Esta súbita conversión a la legalidad es perfectamente respetable, pero con independencia de lo que uno opine sobre el acierto de la operación, el resultado ha sido el encadenamiento de errores diplomáticos más notable de la historia reciente de Estados Unidos. Como escribía el lunes el editorialista del Wall Street Journal, comparado con Obama, George Bush hijo parecía Metternich.
La primera metedura de pata fue el compromiso explícito de intervención. “Hemos dejado muy claro al régimen de Al Asad”, proclamó Obama en agosto de 2012, “pero también a otros actores en la región, que para nosotros el que comencemos a ver un montón de armas químicas desplazándose o siendo utilizadas significaría cruzar una línea roja”. Como explica la investigadora del Real Instituto Elcano Carlota García Encina, aquella “evocativa frase —más improvisada que fruto de la reflexión— hizo que más de uno de sus asesores se echara las manos a la cabeza”. La claridad del anuncio contrastaba con la resistencia que Obama había mostrado hasta entonces a involucrarse en la guerra siria. “Pero era el final de agosto”, escribe García Encina, “y se iniciaba la precampaña electoral”. El presidente demócrata pensó que debía despejar cualquier duda sobre su capacidad como comandante supremo de las fuerzas armadas.
No tardaría en arrepentirse. Cuando distintos servicios de inteligencia (franceses, británicos, israelíes) empezaron a informar de que Damasco estaba gaseando a sus enemigos, la Casa Blanca precisó que para que pudiera considerarse que se había cruzado efectivamente la línea roja, no bastaba una denuncia aislada: debía apoyarse en pruebas contundentes, además de certificarse que las armas se habían empleado en cantidades significativas y de forma deliberada.

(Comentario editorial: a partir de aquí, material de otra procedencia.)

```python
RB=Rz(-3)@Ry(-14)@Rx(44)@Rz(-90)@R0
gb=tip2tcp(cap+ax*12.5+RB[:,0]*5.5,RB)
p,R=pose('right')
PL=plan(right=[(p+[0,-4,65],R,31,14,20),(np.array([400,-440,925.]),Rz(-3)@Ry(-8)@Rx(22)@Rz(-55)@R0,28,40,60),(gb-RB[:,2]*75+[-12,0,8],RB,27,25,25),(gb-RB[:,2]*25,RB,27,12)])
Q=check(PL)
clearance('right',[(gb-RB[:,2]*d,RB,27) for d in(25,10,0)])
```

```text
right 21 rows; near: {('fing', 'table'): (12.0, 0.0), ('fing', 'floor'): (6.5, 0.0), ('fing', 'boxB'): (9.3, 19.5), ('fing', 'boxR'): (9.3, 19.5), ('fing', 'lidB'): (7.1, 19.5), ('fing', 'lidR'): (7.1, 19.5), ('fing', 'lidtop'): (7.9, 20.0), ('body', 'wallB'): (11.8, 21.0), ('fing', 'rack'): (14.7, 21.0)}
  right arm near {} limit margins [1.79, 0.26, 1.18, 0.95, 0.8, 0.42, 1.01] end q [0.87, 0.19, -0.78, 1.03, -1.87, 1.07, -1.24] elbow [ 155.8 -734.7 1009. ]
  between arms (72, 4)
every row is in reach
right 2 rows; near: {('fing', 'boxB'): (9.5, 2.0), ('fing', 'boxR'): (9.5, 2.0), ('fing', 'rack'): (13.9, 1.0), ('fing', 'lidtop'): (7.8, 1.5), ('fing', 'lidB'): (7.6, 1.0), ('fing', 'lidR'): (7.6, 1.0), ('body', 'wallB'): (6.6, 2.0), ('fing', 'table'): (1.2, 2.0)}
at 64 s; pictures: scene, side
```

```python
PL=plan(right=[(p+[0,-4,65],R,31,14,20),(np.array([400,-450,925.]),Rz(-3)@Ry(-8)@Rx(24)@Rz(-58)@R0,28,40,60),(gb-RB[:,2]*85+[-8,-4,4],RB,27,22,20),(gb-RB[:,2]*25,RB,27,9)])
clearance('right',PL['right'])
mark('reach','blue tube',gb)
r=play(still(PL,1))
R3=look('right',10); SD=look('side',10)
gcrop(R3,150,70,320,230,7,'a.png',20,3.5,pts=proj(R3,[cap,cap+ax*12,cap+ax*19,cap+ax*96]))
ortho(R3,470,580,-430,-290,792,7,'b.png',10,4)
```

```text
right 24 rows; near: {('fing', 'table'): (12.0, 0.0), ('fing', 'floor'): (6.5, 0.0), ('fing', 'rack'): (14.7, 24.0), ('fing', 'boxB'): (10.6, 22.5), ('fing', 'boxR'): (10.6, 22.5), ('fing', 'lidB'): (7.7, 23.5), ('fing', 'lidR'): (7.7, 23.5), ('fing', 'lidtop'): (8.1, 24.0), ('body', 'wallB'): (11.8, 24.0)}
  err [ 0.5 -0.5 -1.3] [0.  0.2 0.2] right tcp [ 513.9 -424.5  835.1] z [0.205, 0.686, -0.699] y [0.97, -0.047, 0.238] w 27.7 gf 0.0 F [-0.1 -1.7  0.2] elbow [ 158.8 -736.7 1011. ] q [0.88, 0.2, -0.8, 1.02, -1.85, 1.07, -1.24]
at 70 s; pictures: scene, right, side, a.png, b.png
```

Las tres condiciones se dieron el pasado 21 de agosto, cuando al menos 1.475 personas morían al este de Damasco durante un bombardeo con sarín. La respuesta parecía inevitable, pero Obama se las ha arreglado increíblemente para escurrir el bulto. Groucho no se lo habría dejado más claro a Al Asad: “Estos son mis principios. Si no le gustan, tengo otros”.
Incluso quienes abrigaran dudas sobre la conveniencia de atacar Siria, deben admitir que se ha enviado un “mensaje terrible a los norcoreanos, los iraníes y otros que tratan de averiguar la determinación de Estados Unidos”. Y esto no lo ha dicho ningún neocon, sino el propio Kerry horas antes de que su jefe le comunicara el cambio de planes. Como sostienen desde hace años los talibanes en Afganistán, Hezbolá en Líbano o Al Shabab en Somalia, colaborar con los americanos es un mal negocio, porque disponen de la maquinaria militar más mortífera del planeta, pero carecen del cuajo necesario para acabar las guerras que declaran. Obama ya ni siquiera las empieza.